The book’s characters display a variety of behaviours and traits to allow children with a range of personality types to recognise themselves, say researchers. The book has built-in prompts to get children talking more meaningfully about their school day, and how it left them feeling.

“We want to normalise difference. Kids have ups and downs in a day for lots of reasons,” said Hughes. “There can be a tendency to over-medicalise sadness, but getting through a school day is a big deal for children, and problems are a natural part of that.”

Initial Ready or Not findings came out last year in the British Journal of Educational Psychology, as well as in a book: The Psychology of Starting School.

Further findings, just published in the journal Developmental Psychology, suggest that children’s wellbeing at school declines on average between Reception and Year 1.

This is perhaps unsurprising for a UK cohort, says Hughes, as Reception is play-based, whereas reading and writing requirements begin in Year 1, so children start to experience the demands of the curriculum.

“A closer understanding of how a child feels about starting school will allow parents to gauge wellbeing and help their child adapt as key stages kick in,” said Hughes. “Happy children are better learners, and the first years of school can set the tone.”   

The published findings from Ready or Not show that greater wellbeing as reported by the child in Reception class predicted higher levels of “self-concept” – how confident a child feels about their ability to read, write and count – by time they are in Year 1.

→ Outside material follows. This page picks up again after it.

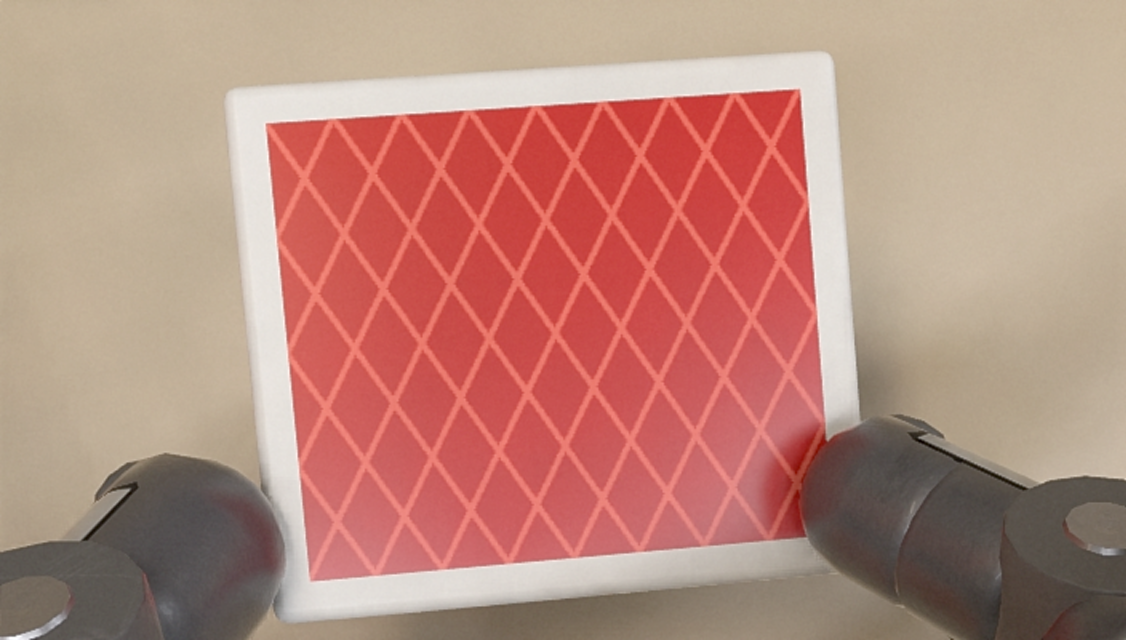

Hughes points to other UK studies suggesting that children who say they enjoy school at age six tend to achieve better academic outcomes by age sixteen, including higher GCSE exam grades.

“If children can have a positive couple of years at the beginning of school and we can really protect that time for building up their enthusiasm and their confidence, then when things do get more serious, the children are willing to embrace it,” said Hughes.

“We hope the picture book will promote conversations about what happened at lunchtime or in the playground, giving parents a better understanding of their child’s enjoyment of school, and building up an emotional literacy for children.” 

About this psychology and parenting research news

Author: Fred Lewsey
Source: University of Cambridge
Contact: Fred Lewsey – University of Cambridge
Image: The image is credited to Neuroscience News

Original Research: Open access.
Changes in Children’s Well-Being and Mental Health Across the Early School Years: Links With Academic and Social Competence” by Claire Hughes et al. Developmental Psychology


Abstract

Changes in Children’s Well-Being and Mental Health Across the Early School Years: Links With Academic and Social Competence

The aim of the present study was to examine the relation between children’s well-being and mental health in the early years of primary school and the developmental association between well-being and mental health and children’s early social and academic skills.

Two hundred fifty-two children (131 girls, Mage = 5.40 years, 80% White) and their caregivers (89.8% mothers) from the United Kingdom participated in a 1-year longitudinal study. Children completed measures of well-being, cognitive, and academic skills.

Caregivers provided ratings of children’s well-being and mental health. Teachers and caregivers rated children’s social competence. Measurement models showed that well-being and mental health were distinct constructs at both time points.

There were moderate levels of rank-order stability in well-being but declines in average levels of well-being with a corresponding increase in mental health difficulties. Well-being and mental health exhibited differential associations with social competence and academic performance.

Initial levels of mental health predicted later academic and social competence, while gains in well-being were associated with academic skills and social competence.